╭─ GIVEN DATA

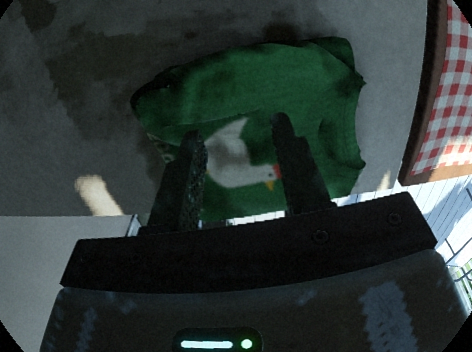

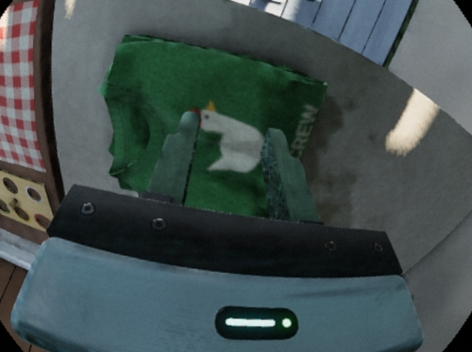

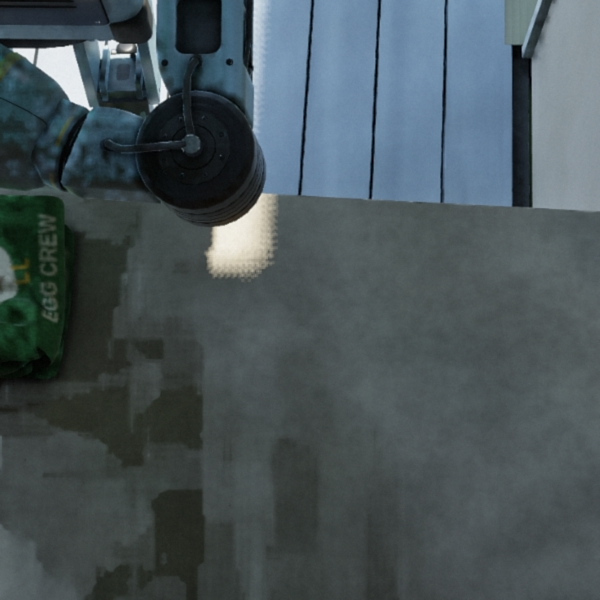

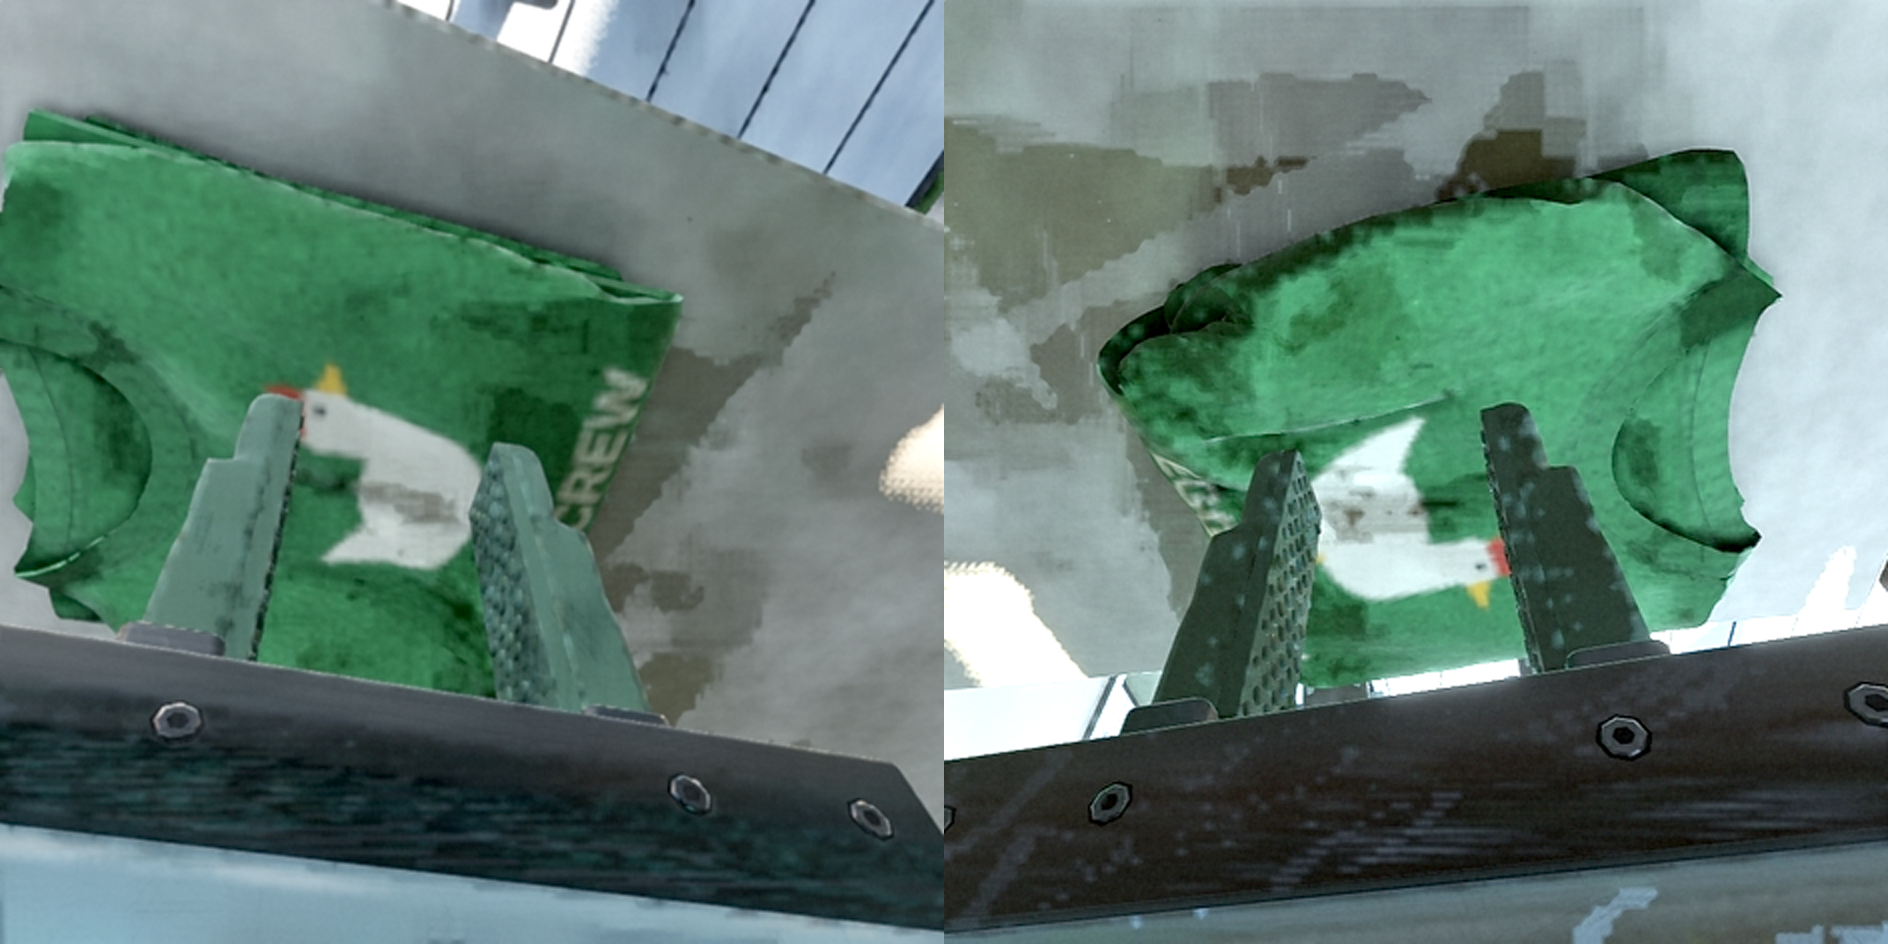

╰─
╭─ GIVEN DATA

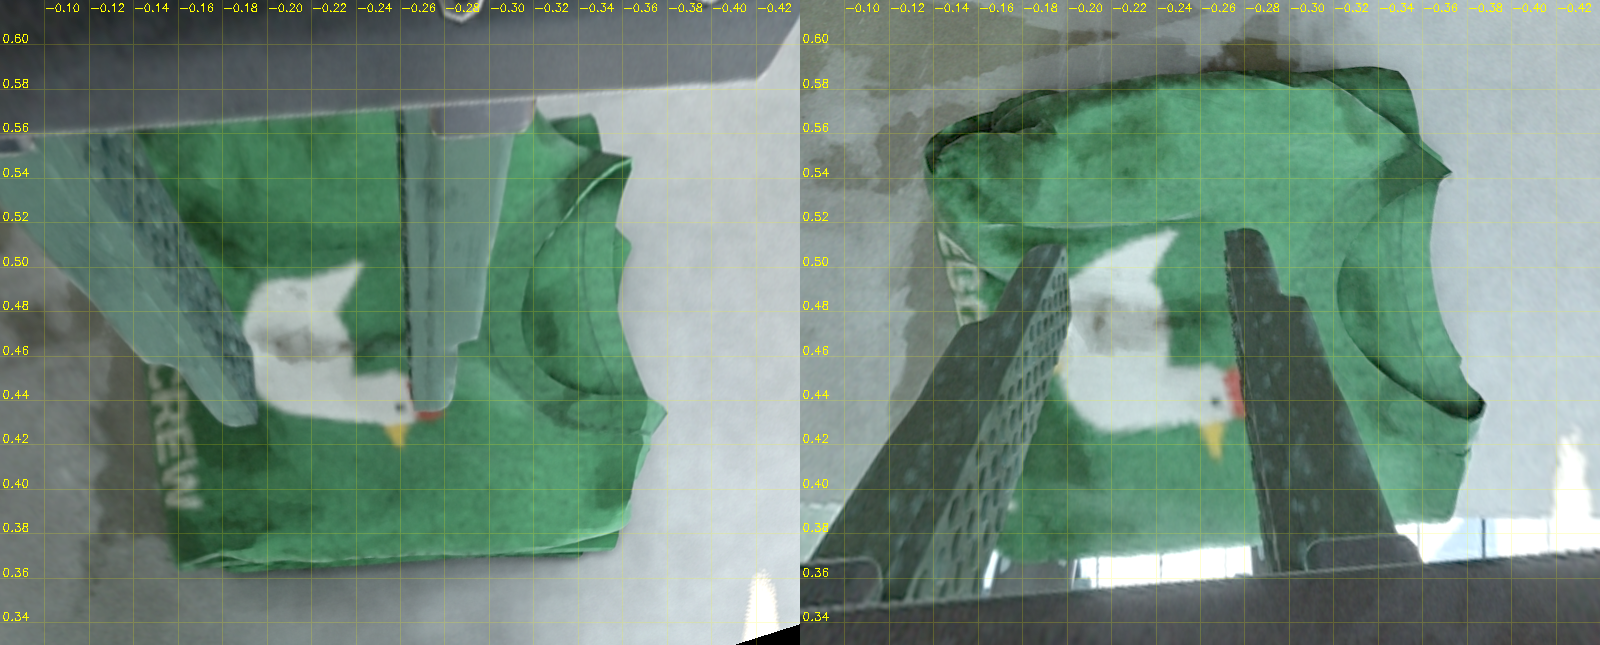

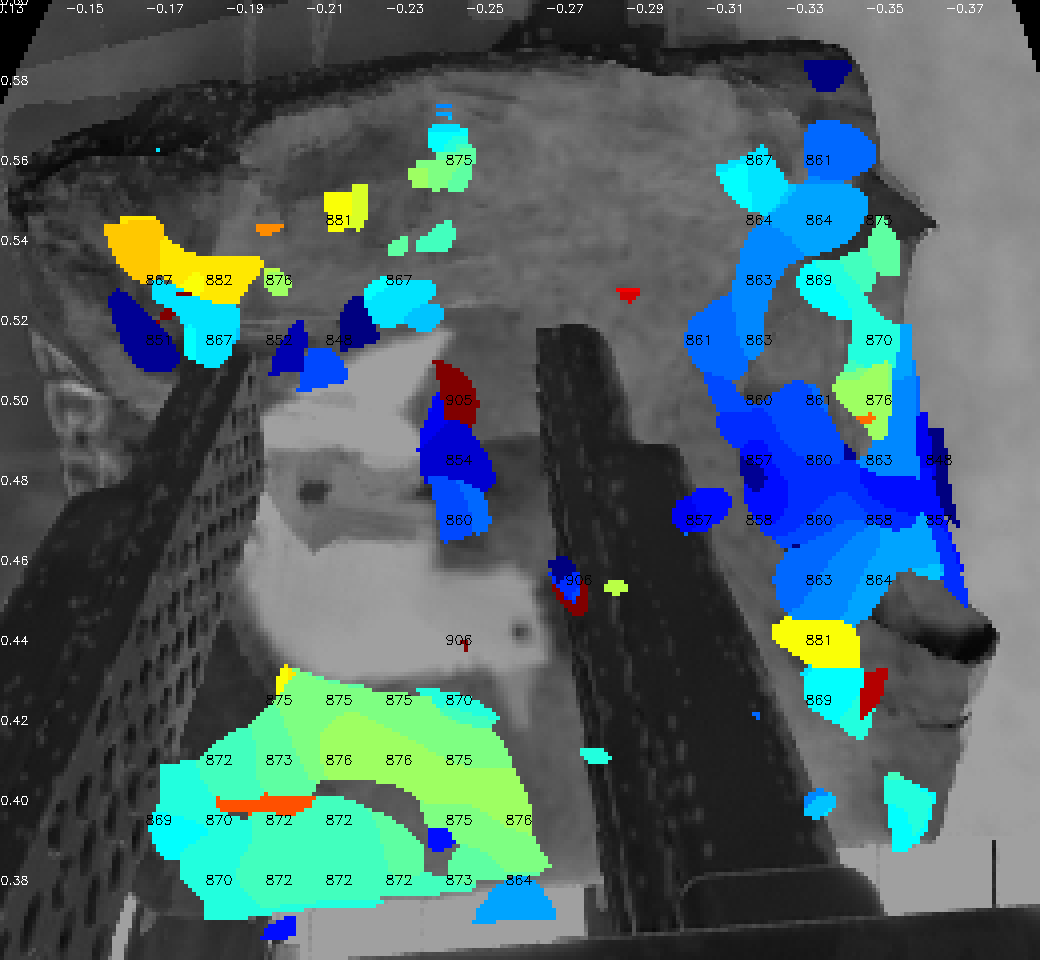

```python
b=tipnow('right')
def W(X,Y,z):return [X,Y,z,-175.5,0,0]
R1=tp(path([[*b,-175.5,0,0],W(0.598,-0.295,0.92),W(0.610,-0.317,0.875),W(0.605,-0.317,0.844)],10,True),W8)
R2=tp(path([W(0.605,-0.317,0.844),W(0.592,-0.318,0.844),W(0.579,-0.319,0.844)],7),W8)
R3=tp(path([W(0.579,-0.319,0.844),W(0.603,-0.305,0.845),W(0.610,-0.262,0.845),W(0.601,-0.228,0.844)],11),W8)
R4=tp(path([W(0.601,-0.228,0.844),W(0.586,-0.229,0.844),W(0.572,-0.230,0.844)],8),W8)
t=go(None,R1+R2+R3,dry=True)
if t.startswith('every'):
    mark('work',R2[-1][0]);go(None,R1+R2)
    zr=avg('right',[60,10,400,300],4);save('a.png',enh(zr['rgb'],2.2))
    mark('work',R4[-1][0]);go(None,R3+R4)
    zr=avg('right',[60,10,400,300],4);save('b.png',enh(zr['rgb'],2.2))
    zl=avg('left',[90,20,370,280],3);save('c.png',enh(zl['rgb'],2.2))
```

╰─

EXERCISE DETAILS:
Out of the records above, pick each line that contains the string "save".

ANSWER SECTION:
    zr=avg('right',[60,10,400,300],4);save('a.png',enh(zr['rgb'],2.2))
    zr=avg('right',[60,10,400,300],4);save('b.png',enh(zr['rgb'],2.2))
    zl=avg('left',[90,20,370,280],3);save('c.png',enh(zl['rgb'],2.2))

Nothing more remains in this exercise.